The overall concentration of endogenous rabbit opticin was found to be 0.62 μg/mL (19.2 nM). Considering that the anatomical volume of the rabbit vitreous is around 1.5 mL,[15] the total opticin in the rabbit vitreous is estimated to be 0.93 μg. As the amount of injected human opticin was 40 μg, it was approximately 43 times in excess, inducing an apparent partial replacement of rabbit opticin from the collagen fibrils. This effect was reversed as the human opticin was cleared from vitreous.

Collagen fibrils impart a gel-like structure to the vitreous, and opticin was first identified bound to the surface of vitreous collagen fibrils.[1] Centrifugation collapses the vitreous gel with the collagen separating into a pellet from the then-liquid supernatant. Therefore, we separately measured the opticin in the collagen-containing pellet and supernatant to determine what proportion of the total opticin in vitreous was bound to collagen fibrils. Unexpectedly, we found that >90% of the rabbit and injected human opticin were in the supernatant and therefore not bound to the collagen fibrils. Five hours after injection of human opticin, the amount of rabbit opticin in the pellet following centrifugation was lower than normal physiological levels, but this then recovered by day 28; conversely, the amount of human opticin in the pellet was highest at 5 h after injection and lowest at day 28. These data suggest that there may have been some exchange of opticin on the surface of the collagen fibrils, but because the collagen-containing pellet did contain some noncollagenous material, this is a tentative conclusion.
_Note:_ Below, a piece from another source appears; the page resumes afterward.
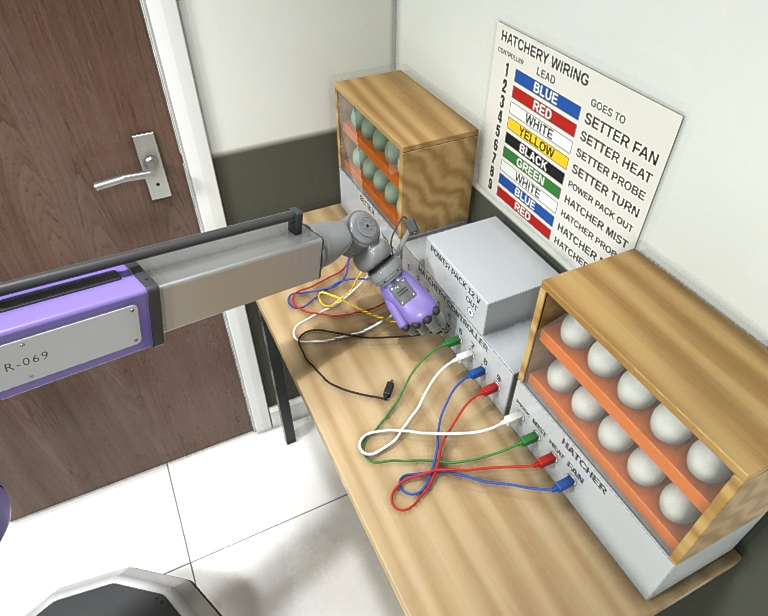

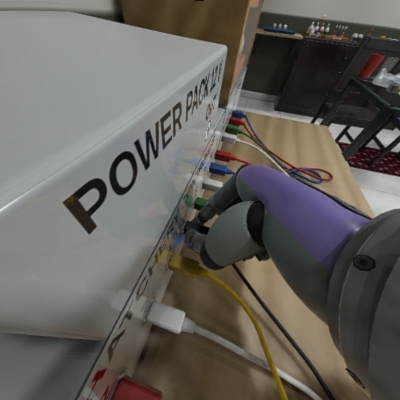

The injected human opticin was cleared from the vitreous, while the concentration of rabbit opticin remained constant during the experiment. Assuming that rabbit opticin is cleared in the same way as the injected human opticin, this implied that new rabbit opticin was being synthesized during the experiment and the rate of synthesis could be calculated. When these calculations were performed a rate of synthesis of rabbit opticin was found to be 0.14 μg opticin/day. As the rabbit vitreous contains a total of approximately 0.93 μg of opticin this implies that there is a remarkable rate of turnover of opticin in the rabbit eye of 15% per day.

Opticin is synthesized by the posterior nonpigmented ciliary epithelium, and this monolayer of cells then secretes it into the vitreous.[4−6] A broadly held view is that after development, the turnover of extracellular matrix molecules is low. However, using in situ hybridization, the expression of opticin mRNA was observed in the adult human posterior nonpigmentary ciliary epithelium, demonstrating active synthesis in the adult eye.[4] It is unclear why opticin is continually secreted into the vitreous at such a high rate, but this may be important in maintaining the homeostasis of the vitreous and ensuring that is remains avascular, an essential requirement for vision.

Conclusions

We have determined a volume of distribution of 3.31 mL and half-life of 4.2 days for free human opticin in the rabbit vitreous following intravitreal injection. These values are broadly in the same range as currently available antiangiogenic biological drugs. The total concentration of endogenous opticin in the rabbit vitreous was approximately 0.62 μg/mL; it is the first time this has been quantified in any species. Interestingly, only a small fraction of the rabbit opticin was bound to vitreous collagen fibrils with most of it being present in the vitreous supernatant. The rate of rabbit opticin synthesis was estimated to be 0.14 μg/day, and remarkably, it is turned over in the vitreous at a rate of 15% per day.